Air Astana has issued Boeing and Airbus with a request for proposals (RFP) to provide aircraft for its planned domestic low-fare carrier FlyArystan.

According to Peter Foster, the parent airline’s chief executive officer, it is a straight-up choice between the B737 MAX or the A320neo for the new LCC, which is planned to launch in May 2019. He did not expand upon how many aircraft it will initially seek, but he did go on to outline that flights would start using four of Air Astana’s existing A320ceo aircraft.

The RFP is planned to conclude by the end of the first quarter of 2019. “We obviously have high hopes for the low-cost airline, and we think it’s right to evaluate both manufacturers at the inception of the carrier,” he said, going on to say that it was not considering the smaller A220-300 or -100.

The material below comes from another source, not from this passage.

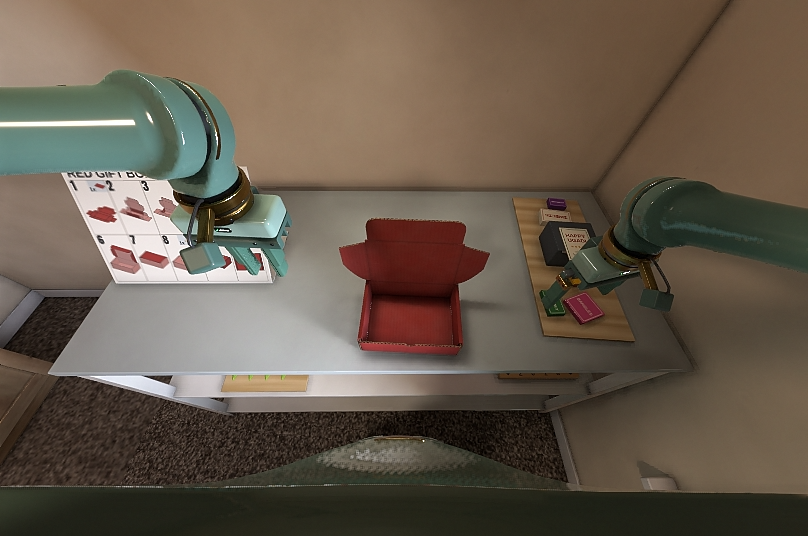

FlyArystan (Arystan translates as ‘Lion’ from the Kazakh language) will initially operate domestically from four bases in Kazakhstan (one in the south, one in the west and the other two likely to be at its existing bases in Almaty and Astana). It is also expected to spread its wings intra-regionally within the next couple of years depending on market reaction, with Foster adding that there was “no reason why it should be limited to the borders of Kazakhstan.”

Foster stressed that the LCC will be allowed to develop in isolation, even if that leads to some cannibalisation of Air Astana’s existing traffic. “If it wants to fly a route, it will do so,” he said. “There will be some cannibalisation of Air Astana. But if we don’t allow it, it will leave a space for competition to grow into that market.”

He also said that within the year it was hoped that the new carrier would be operating under its own AOC.

The country, said Foster, “has been an LCC-free zone for 16 years until now. But it’s inevitable that LCCs will come,” adding that carriers such as Wizz Air and Pobeda were already encroaching.

FlyArystan will operate high-frequency flights with quick airport turnarounds, something that could be initially challenging as the country’s airports – combined with the often harsh operating environment – do not yet operate such rapid (30-40 minute) turnarounds.

Approximately 95% of the population of Kazakhstan (around 18 million people) have not yet travelled by air.